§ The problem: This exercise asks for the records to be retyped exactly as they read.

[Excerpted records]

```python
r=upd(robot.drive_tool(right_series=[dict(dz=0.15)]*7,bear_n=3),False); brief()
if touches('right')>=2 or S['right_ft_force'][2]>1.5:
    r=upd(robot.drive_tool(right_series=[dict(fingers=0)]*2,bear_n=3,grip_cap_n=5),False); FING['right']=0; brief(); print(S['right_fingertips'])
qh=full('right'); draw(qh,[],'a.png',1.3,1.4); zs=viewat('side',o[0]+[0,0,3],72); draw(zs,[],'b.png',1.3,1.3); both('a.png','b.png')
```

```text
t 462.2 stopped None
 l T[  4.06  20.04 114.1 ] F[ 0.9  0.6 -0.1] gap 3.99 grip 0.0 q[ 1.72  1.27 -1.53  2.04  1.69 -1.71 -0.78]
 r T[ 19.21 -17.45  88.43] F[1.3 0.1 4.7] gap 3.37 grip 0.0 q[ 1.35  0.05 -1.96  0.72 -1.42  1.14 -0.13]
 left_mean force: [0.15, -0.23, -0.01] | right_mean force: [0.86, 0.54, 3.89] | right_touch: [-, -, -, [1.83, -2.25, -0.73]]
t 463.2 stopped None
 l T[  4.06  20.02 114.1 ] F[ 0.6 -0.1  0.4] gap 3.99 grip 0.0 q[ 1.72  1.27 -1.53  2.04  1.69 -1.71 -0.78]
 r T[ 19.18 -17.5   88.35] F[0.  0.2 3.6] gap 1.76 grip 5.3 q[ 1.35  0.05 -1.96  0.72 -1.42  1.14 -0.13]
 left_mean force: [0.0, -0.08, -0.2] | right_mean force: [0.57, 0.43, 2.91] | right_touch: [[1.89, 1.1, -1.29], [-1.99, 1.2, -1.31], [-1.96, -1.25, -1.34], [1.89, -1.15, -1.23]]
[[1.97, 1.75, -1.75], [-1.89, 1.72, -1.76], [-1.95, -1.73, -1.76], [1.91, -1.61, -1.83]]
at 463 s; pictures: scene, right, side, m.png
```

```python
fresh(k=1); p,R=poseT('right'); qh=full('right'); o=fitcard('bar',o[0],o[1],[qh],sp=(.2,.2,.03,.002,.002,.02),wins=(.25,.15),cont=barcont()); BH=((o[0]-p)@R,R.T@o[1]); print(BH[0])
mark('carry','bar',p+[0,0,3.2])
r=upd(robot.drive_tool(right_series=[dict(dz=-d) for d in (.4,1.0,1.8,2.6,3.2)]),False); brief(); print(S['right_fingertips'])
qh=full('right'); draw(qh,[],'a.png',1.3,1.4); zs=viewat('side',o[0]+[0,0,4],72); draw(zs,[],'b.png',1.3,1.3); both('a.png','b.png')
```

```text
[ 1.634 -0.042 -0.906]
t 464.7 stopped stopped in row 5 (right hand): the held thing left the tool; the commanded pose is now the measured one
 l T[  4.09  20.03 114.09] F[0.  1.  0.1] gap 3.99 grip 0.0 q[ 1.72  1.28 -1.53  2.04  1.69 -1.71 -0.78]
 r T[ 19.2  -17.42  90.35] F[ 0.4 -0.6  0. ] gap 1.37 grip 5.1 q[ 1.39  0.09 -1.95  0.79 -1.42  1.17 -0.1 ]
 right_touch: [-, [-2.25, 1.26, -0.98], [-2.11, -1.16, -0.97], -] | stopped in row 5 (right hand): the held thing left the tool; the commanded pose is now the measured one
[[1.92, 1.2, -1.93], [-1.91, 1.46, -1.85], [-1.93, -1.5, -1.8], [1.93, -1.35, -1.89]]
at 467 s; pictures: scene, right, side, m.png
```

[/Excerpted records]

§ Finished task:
```python
r=upd(robot.drive_tool(right_series=[dict(dz=0.15)]*7,bear_n=3),False); brief()
if touches('right')>=2 or S['right_ft_force'][2]>1.5:
    r=upd(robot.drive_tool(right_series=[dict(fingers=0)]*2,bear_n=3,grip_cap_n=5),False); FING['right']=0; brief(); print(S['right_fingertips'])
qh=full('right'); draw(qh,[],'a.png',1.3,1.4); zs=viewat('side',o[0]+[0,0,3],72); draw(zs,[],'b.png',1.3,1.3); both('a.png','b.png')
```

```text
t 462.2 stopped None
 l T[  4.06  20.04 114.1 ] F[ 0.9  0.6 -0.1] gap 3.99 grip 0.0 q[ 1.72  1.27 -1.53  2.04  1.69 -1.71 -0.78]
 r T[ 19.21 -17.45  88.43] F[1.3 0.1 4.7] gap 3.37 grip 0.0 q[ 1.35  0.05 -1.96  0.72 -1.42  1.14 -0.13]
 left_mean force: [0.15, -0.23, -0.01] | right_mean force: [0.86, 0.54, 3.89] | right_touch: [-, -, -, [1.83, -2.25, -0.73]]
t 463.2 stopped None
 l T[  4.06  20.02 114.1 ] F[ 0.6 -0.1  0.4] gap 3.99 grip 0.0 q[ 1.72  1.27 -1.53  2.04  1.69 -1.71 -0.78]
 r T[ 19.18 -17.5   88.35] F[0.  0.2 3.6] gap 1.76 grip 5.3 q[ 1.35  0.05 -1.96  0.72 -1.42  1.14 -0.13]
 left_mean force: [0.0, -0.08, -0.2] | right_mean force: [0.57, 0.43, 2.91] | right_touch: [[1.89, 1.1, -1.29], [-1.99, 1.2, -1.31], [-1.96, -1.25, -1.34], [1.89, -1.15, -1.23]]
[[1.97, 1.75, -1.75], [-1.89, 1.72, -1.76], [-1.95, -1.73, -1.76], [1.91, -1.61, -1.83]]
at 463 s; pictures: scene, right, side, m.png
```

```python
fresh(k=1); p,R=poseT('right'); qh=full('right'); o=fitcard('bar',o[0],o[1],[qh],sp=(.2,.2,.03,.002,.002,.02),wins=(.25,.15),cont=barcont()); BH=((o[0]-p)@R,R.T@o[1]); print(BH[0])
mark('carry','bar',p+[0,0,3.2])
r=upd(robot.drive_tool(right_series=[dict(dz=-d) for d in (.4,1.0,1.8,2.6,3.2)]),False); brief(); print(S['right_fingertips'])
qh=full('right'); draw(qh,[],'a.png',1.3,1.4); zs=viewat('side',o[0]+[0,0,4],72); draw(zs,[],'b.png',1.3,1.3); both('a.png','b.png')
```

```text
[ 1.634 -0.042 -0.906]
t 464.7 stopped stopped in row 5 (right hand): the held thing left the tool; the commanded pose is now the measured one
 l T[  4.09  20.03 114.09] F[0.  1.  0.1] gap 3.99 grip 0.0 q[ 1.72  1.28 -1.53  2.04  1.69 -1.71 -0.78]
 r T[ 19.2  -17.42  90.35] F[ 0.4 -0.6  0. ] gap 1.37 grip 5.1 q[ 1.39  0.09 -1.95  0.79 -1.42  1.17 -0.1 ]
 right_touch: [-, [-2.25, 1.26, -0.98], [-2.11, -1.16, -0.97], -] | stopped in row 5 (right hand): the held thing left the tool; the commanded pose is now the measured one
[[1.92, 1.2, -1.93], [-1.91, 1.46, -1.85], [-1.93, -1.5, -1.8], [1.93, -1.35, -1.89]]
at 467 s; pictures: scene, right, side, m.png
```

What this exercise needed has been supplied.